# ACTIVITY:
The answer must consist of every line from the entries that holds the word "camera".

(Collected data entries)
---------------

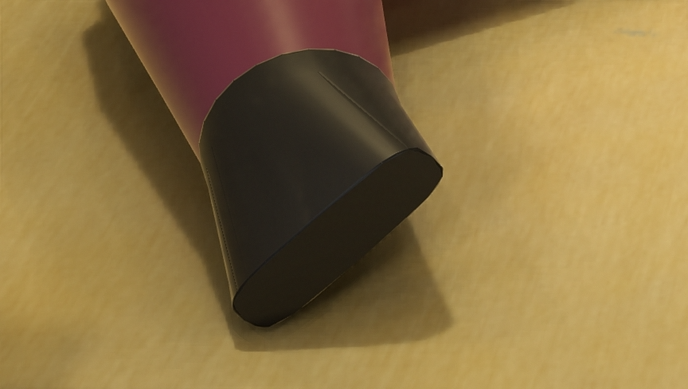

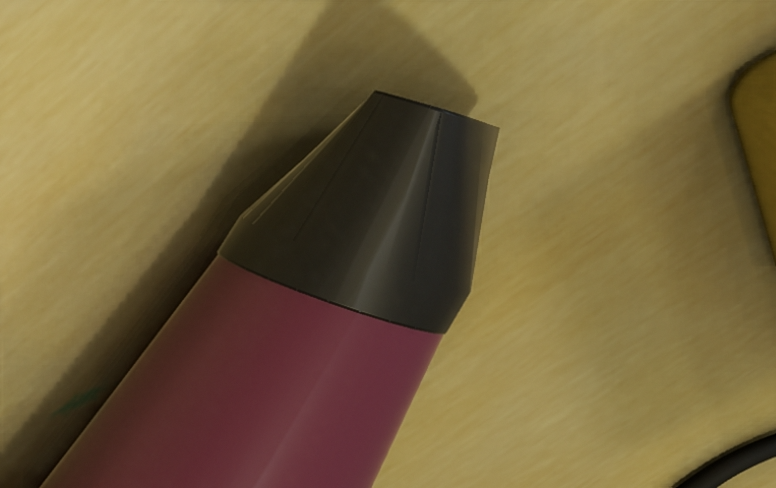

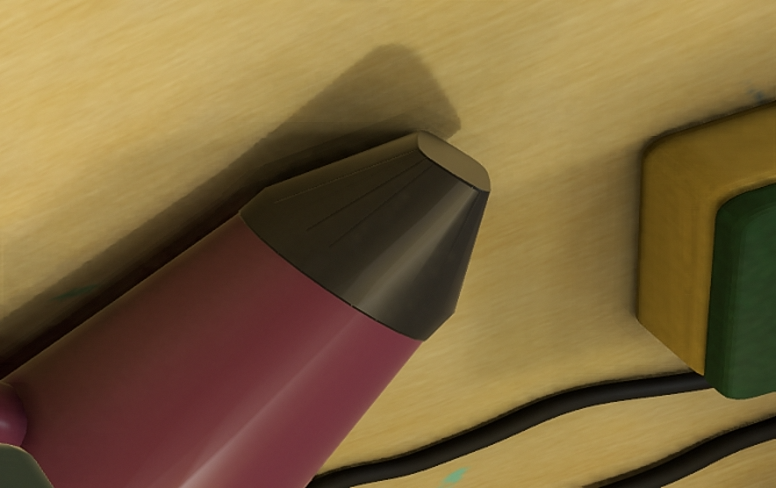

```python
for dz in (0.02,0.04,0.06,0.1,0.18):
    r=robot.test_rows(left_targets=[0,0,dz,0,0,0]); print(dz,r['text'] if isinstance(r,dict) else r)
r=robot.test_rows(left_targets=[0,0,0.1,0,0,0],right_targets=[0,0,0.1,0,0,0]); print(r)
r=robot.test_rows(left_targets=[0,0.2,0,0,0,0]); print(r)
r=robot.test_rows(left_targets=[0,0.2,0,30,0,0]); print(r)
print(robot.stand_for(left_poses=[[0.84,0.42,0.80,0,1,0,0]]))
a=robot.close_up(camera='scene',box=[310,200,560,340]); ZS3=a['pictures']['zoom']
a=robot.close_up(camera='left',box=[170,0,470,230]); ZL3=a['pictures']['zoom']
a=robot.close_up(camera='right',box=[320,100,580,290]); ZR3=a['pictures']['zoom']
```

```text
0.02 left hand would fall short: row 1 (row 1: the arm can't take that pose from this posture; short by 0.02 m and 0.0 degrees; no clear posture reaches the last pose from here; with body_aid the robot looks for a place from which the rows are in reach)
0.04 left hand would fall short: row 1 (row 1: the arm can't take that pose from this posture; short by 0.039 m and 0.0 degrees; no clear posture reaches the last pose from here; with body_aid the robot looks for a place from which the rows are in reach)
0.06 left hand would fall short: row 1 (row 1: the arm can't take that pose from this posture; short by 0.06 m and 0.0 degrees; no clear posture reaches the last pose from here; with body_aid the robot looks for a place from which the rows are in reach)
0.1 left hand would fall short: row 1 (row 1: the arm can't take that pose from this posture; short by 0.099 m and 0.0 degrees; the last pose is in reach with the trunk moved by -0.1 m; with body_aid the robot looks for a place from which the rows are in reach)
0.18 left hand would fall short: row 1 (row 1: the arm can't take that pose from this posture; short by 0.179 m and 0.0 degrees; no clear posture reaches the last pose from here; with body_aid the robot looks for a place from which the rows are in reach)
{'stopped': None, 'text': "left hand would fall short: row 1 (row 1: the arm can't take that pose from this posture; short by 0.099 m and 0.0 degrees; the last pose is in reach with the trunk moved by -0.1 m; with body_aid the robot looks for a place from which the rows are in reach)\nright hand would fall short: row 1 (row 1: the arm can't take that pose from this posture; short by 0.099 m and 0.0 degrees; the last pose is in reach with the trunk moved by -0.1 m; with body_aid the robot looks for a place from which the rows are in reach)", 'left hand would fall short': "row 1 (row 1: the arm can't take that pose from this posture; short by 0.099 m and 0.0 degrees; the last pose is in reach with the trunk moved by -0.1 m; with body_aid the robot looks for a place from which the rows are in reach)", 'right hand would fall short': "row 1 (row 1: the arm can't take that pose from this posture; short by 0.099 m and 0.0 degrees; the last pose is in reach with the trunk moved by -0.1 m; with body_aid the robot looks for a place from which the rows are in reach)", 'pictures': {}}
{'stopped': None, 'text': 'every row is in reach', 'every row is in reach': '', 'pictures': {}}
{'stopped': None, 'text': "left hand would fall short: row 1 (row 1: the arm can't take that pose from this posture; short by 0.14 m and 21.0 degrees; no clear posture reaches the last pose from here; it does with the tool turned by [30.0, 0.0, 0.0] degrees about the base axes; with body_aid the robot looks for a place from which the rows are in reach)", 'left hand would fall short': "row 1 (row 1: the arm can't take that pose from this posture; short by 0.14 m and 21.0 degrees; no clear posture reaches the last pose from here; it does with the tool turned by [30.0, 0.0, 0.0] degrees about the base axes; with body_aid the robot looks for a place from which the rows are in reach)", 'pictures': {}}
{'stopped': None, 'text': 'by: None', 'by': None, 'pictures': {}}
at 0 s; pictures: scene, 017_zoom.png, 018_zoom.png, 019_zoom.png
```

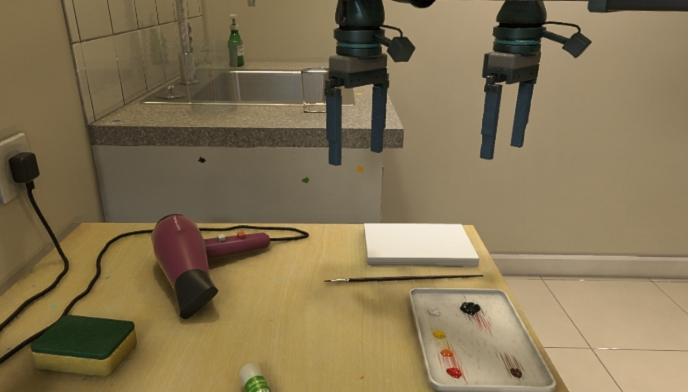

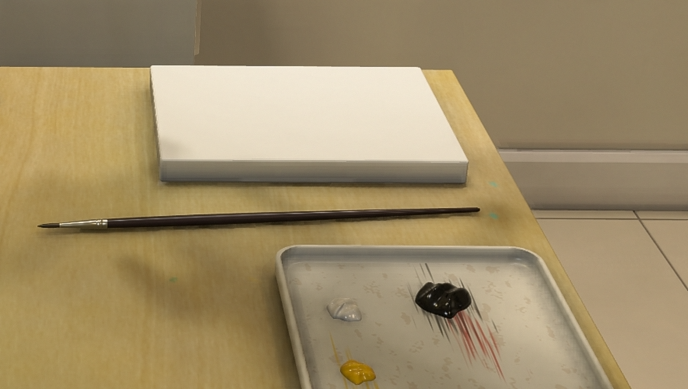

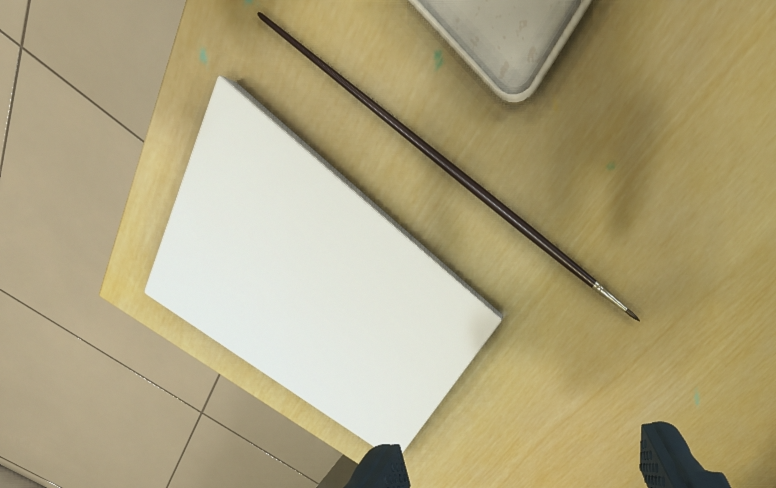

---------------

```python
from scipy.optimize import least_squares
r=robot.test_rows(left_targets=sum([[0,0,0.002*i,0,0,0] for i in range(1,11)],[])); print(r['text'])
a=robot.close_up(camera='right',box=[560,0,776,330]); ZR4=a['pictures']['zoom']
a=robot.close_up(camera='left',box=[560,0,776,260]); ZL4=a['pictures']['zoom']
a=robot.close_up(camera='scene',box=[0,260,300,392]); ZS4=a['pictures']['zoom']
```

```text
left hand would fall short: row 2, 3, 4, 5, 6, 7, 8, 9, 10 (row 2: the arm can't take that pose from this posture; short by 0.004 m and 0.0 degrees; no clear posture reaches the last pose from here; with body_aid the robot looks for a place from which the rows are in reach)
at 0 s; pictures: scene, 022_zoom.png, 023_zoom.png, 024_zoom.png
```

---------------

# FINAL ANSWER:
a=robot.close_up(camera='scene',box=[310,200,560,340]); ZS3=a['pictures']['zoom']
a=robot.close_up(camera='left',box=[170,0,470,230]); ZL3=a['pictures']['zoom']
a=robot.close_up(camera='right',box=[320,100,580,290]); ZR3=a['pictures']['zoom']
a=robot.close_up(camera='right',box=[560,0,776,330]); ZR4=a['pictures']['zoom']
a=robot.close_up(camera='left',box=[560,0,776,260]); ZL4=a['pictures']['zoom']
a=robot.close_up(camera='scene',box=[0,260,300,392]); ZS4=a['pictures']['zoom']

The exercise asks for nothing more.